Crónica Maryorin Méndez/ Fotografías Ivonne Velasco

—Umm…

—Ohmmmm…

—Perdón, otra vez. 

—Do-re-mi, Do-reeee-mi.

—Eso te pasa por no comer tinta, ja,ja,ja

—¡Vamos; ya tenemos que estar listos!.

Se impone el silencio. Un coro de hombres y mujeres vestidos de negro y rojo forman una herradura alrededor de Beatriz Miranda, quien los coordina ataviada del mismo chal que usan las mujeres del grupo. 

Es la reina que está dirigiendo. Su tez morena contrasta con el cabello perfectamente blanco que hace juego con las perlas que lleva en cada oreja.
Ensayan las canciones en conmemoración de los 105 años de la muerte del doctor José Gregorio Hernández, el beato al que le cumple una promesa.

La acompañan Marisela, Leonardo, Annery, Raíza, Eunice, las hermanas Yeo y otros. 

El día que Beatriz empezó a adentrarse en el mundo de la dirección musical tenía tan solo 14 años. Su padre, José Augusto, “el patriarca de los Miranda”, le dio una terrible noticia:

—Tu mamá tiene cáncer y me voy a ocupar solamente de eso.

No recuerda muy bien lo que sintió en aquél momento, pero a juzgar por el tono de su padre, entendió que debía ser algo gravísimo. Era el momento de dejar de ser la nena de papá para asumirse como la madre sustituta de sus dos hermanos, José y Nelson, a los que apenas les llevaba uno y dos años.

En esos días de tormento familiar escuchó a su padre decir que vendería la casa, el carro, todo si era necesario. Ella pensó en salir a buscar empleo, pero lo único que conocía en su vida era la música. ¿Quién podía darle trabajo a una adolescente pianista, cantante y bailarina de ballet y danza?

Desde los siete años, su padre, constructor de oficio, la llevó a la escuela de Estudio Superior de Música José Ángel Lamas en Santa Capilla, porque a él y a toda su familia los movía la pasión por los instrumentos, coros, canciones.

Beatriz tampoco había vivido en otro contexto más allá de La Pastora. Ni ella ni las dos generaciones anteriores de su familia. Es como si para “los Miranda” el mundo se hubiera originado en estas calles de subibaja en el mero centro de la capital caraqueña.

En el casco central, frente a una de las esquinas de la iglesia que lleva el nombre de la parroquia, la Divina Pastora, el padre de Beatriz compró la casa donde ella aún vive.

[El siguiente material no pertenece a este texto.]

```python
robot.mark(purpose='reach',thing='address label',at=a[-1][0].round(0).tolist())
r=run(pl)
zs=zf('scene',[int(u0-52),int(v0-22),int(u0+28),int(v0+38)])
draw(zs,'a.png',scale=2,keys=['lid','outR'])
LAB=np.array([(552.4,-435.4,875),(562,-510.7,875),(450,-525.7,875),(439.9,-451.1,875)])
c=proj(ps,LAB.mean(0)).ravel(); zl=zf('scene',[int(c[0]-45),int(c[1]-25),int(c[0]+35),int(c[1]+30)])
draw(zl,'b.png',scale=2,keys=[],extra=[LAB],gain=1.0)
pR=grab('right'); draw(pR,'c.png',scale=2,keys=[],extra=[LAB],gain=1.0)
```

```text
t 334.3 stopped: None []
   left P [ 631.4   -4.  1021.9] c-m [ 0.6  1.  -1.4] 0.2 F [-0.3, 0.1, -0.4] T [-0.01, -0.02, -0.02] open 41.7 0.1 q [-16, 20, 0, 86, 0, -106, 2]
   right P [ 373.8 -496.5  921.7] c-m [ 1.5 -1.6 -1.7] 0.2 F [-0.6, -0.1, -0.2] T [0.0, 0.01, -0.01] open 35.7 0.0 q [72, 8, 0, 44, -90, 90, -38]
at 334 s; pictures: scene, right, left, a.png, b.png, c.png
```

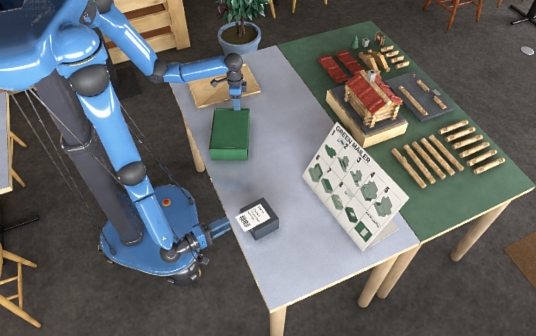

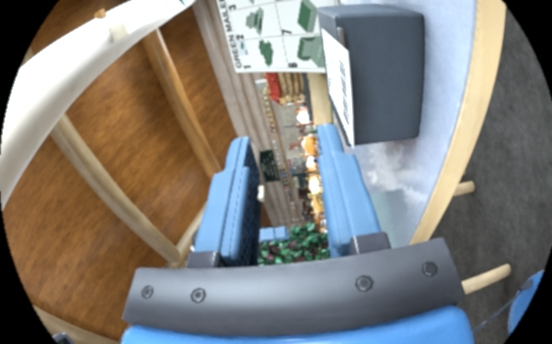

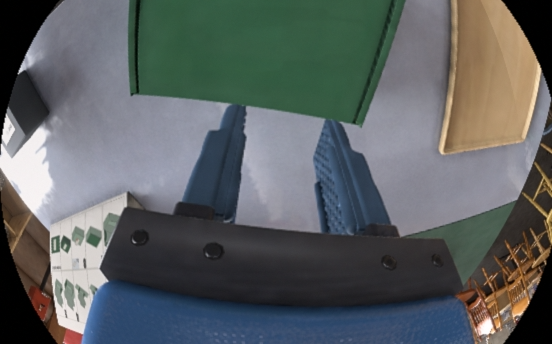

Aunque todo el mundo le dice “la casa del pino diagonal a la iglesia”, el árbol que sale del techo es un ciprés que el mismo viejo sembró en la mitad de la sala, y que silencioso ha levantado con sus raíces la losa centenaria que tantos pasos ha sentido.

Con la templanza de una adolescente de apenas 14 años, debido a la noticia familiar devastadora, Beatriz se plantó frente al maestro Vicente Emilio Sojo, el célebre musicólogo y compositor venezolano, y le dijo que necesitaba trabajo “ya”. Luego de algunas pruebas, le encomendaron su primera tarea: organizar y escuchar talentos de orquesta de cámara que ejecutaban música para conciertos.

—Tenía bonita voz pero cuando ya me ve tocando, cantando, anotando, ya sabes como es la gente joven, él (maestro) me dice que está de retiro y que me prepare, y que él me deja esto por un pago de 150 bolívares —cuenta Beatriz. 

Era el año 1958, la Junta de Gobierno del presidente Wolfgang Larrazábal de entonces permitió que decenas de exiliados de la dictadura regresaran al país, y con ellos sus nuevos conocimientos e instrumentos. Fue así como su padre le regaló el piano que aún conserva, aunque cundido en comején.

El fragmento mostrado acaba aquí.